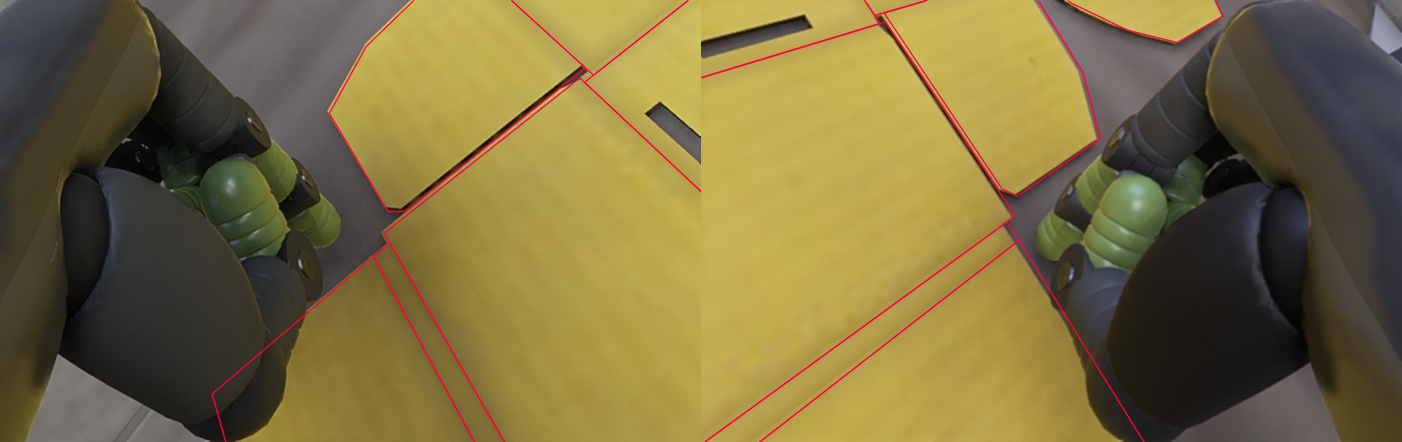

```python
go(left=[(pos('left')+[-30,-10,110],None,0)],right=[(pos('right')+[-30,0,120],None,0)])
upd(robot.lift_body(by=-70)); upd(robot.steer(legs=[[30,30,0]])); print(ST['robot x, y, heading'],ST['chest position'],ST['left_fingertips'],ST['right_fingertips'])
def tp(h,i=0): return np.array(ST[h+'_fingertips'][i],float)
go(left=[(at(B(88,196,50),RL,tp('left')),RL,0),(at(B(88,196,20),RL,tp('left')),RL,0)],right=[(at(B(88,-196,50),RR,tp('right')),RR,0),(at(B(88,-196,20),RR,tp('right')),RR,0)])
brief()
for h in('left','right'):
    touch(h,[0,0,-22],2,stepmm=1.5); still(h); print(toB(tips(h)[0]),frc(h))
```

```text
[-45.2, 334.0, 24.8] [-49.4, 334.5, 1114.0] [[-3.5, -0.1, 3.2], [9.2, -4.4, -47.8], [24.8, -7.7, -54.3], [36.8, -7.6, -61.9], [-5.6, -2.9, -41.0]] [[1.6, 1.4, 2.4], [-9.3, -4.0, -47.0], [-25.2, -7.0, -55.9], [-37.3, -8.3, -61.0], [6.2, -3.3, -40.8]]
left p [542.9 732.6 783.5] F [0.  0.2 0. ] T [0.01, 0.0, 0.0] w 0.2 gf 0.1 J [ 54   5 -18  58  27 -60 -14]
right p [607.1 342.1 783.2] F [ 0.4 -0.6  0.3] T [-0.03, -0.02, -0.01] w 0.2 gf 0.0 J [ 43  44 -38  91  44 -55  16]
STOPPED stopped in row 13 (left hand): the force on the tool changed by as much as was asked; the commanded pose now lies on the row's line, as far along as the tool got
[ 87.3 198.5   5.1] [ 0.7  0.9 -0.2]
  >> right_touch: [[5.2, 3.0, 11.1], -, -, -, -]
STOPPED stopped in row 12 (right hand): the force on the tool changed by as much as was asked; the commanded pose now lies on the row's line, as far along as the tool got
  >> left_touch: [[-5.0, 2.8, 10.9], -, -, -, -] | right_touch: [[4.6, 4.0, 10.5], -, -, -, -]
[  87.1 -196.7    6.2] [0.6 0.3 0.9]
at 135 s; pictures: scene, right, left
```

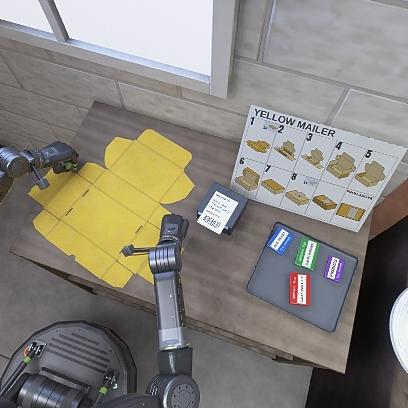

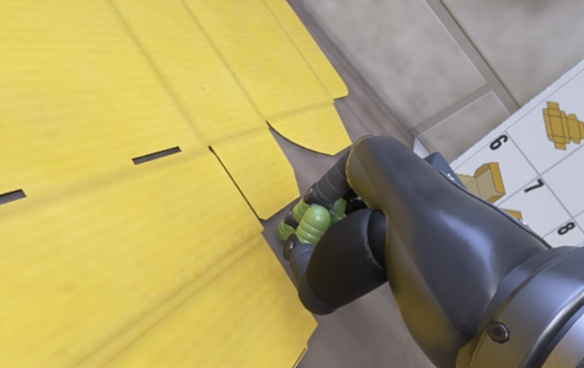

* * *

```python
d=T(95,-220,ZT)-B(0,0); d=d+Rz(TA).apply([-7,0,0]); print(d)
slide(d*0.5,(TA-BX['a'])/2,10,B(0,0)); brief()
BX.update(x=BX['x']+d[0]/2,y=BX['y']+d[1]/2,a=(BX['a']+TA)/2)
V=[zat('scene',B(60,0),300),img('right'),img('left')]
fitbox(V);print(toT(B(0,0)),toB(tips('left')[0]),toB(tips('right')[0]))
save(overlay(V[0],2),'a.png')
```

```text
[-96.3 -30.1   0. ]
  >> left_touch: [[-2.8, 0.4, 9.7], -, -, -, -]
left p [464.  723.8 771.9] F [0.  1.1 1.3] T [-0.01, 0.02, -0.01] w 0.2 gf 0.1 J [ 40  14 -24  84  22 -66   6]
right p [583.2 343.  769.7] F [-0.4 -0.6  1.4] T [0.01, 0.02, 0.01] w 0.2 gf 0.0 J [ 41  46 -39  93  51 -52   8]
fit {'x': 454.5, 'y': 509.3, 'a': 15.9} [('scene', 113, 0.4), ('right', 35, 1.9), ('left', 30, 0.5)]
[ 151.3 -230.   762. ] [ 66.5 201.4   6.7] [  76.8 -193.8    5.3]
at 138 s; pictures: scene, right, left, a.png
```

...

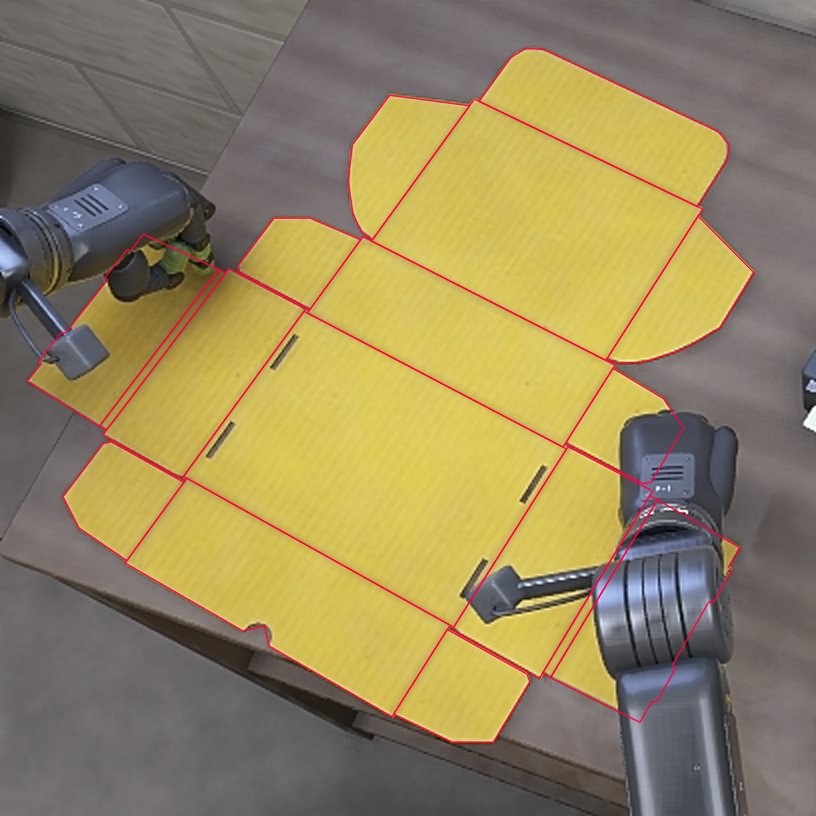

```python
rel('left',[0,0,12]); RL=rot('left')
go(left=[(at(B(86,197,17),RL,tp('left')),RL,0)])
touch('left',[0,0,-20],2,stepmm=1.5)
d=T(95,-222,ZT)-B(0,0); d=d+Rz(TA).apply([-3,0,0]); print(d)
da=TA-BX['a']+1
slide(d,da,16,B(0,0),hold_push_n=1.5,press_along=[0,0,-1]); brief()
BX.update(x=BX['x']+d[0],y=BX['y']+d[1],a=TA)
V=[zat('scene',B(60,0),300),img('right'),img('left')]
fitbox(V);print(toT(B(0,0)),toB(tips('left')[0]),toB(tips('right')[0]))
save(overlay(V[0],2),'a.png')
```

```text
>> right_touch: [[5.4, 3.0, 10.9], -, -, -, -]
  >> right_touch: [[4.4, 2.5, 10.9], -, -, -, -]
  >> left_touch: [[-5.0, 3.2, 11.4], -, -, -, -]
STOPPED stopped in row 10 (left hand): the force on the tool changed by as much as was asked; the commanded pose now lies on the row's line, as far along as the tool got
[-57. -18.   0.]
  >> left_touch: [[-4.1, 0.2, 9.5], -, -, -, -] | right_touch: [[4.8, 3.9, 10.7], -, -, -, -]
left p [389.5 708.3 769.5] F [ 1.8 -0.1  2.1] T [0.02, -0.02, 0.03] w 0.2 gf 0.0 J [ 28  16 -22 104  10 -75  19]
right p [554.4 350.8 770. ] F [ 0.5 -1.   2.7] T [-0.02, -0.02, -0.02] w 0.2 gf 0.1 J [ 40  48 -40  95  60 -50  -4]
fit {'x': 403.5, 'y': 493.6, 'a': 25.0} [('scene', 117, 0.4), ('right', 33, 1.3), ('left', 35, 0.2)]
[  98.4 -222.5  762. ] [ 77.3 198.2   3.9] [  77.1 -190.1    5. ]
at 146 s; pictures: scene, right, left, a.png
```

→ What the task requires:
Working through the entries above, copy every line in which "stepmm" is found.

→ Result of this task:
    touch(h,[0,0,-22],2,stepmm=1.5); still(h); print(toB(tips(h)[0]),frc(h))
touch('left',[0,0,-20],2,stepmm=1.5)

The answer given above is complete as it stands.